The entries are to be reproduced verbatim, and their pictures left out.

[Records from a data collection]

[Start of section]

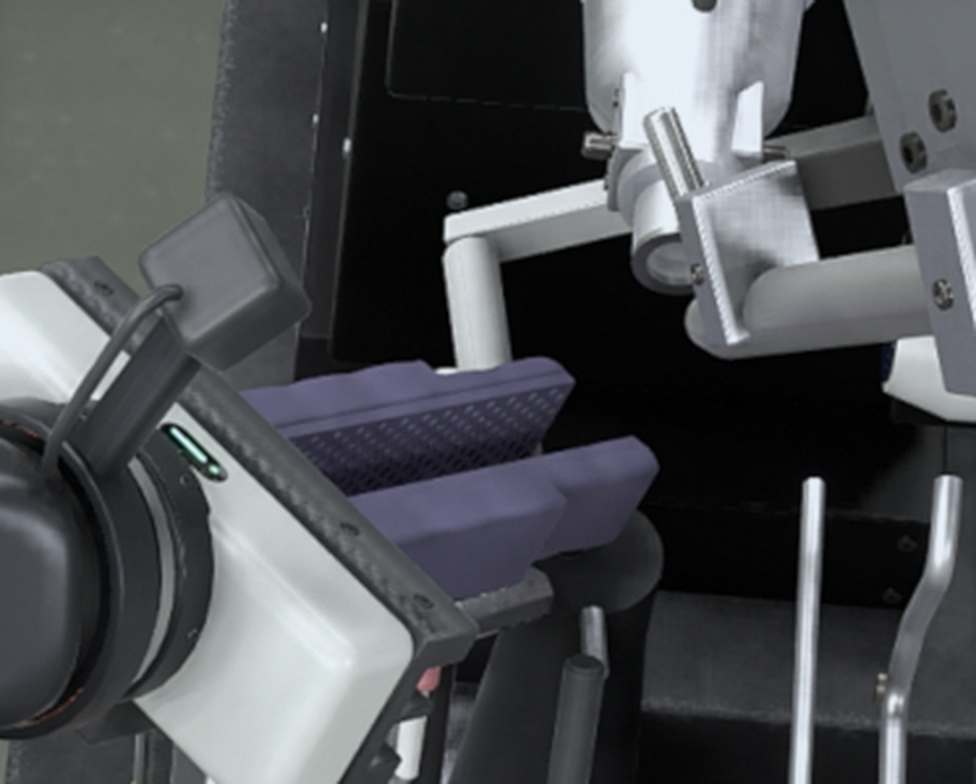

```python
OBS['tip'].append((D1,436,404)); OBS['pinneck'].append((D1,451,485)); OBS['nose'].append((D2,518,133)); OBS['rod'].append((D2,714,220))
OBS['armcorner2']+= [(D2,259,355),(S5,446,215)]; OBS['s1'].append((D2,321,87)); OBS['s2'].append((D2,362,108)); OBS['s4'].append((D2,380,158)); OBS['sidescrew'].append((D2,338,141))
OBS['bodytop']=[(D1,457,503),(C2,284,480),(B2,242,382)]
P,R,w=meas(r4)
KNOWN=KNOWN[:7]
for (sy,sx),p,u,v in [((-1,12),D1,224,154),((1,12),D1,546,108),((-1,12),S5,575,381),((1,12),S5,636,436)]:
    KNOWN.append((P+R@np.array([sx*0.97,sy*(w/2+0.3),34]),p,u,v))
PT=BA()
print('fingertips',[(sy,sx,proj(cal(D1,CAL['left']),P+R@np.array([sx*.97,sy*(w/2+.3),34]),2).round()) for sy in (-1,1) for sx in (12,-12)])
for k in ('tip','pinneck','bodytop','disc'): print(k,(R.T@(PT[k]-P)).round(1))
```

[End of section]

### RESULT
```python
OBS['tip'].append((D1,436,404)); OBS['pinneck'].append((D1,451,485)); OBS['nose'].append((D2,518,133)); OBS['rod'].append((D2,714,220))
OBS['armcorner2']+= [(D2,259,355),(S5,446,215)]; OBS['s1'].append((D2,321,87)); OBS['s2'].append((D2,362,108)); OBS['s4'].append((D2,380,158)); OBS['sidescrew'].append((D2,338,141))
OBS['bodytop']=[(D1,457,503),(C2,284,480),(B2,242,382)]
P,R,w=meas(r4)
KNOWN=KNOWN[:7]
for (sy,sx),p,u,v in [((-1,12),D1,224,154),((1,12),D1,546,108),((-1,12),S5,575,381),((1,12),S5,636,436)]:
    KNOWN.append((P+R@np.array([sx*0.97,sy*(w/2+0.3),34]),p,u,v))
PT=BA()
print('fingertips',[(sy,sx,proj(cal(D1,CAL['left']),P+R@np.array([sx*.97,sy*(w/2+.3),34]),2).round()) for sy in (-1,1) for sx in (12,-12)])
for k in ('tip','pinneck','bodytop','disc'): print(k,(R.T@(PT[k]-P)).round(1))
```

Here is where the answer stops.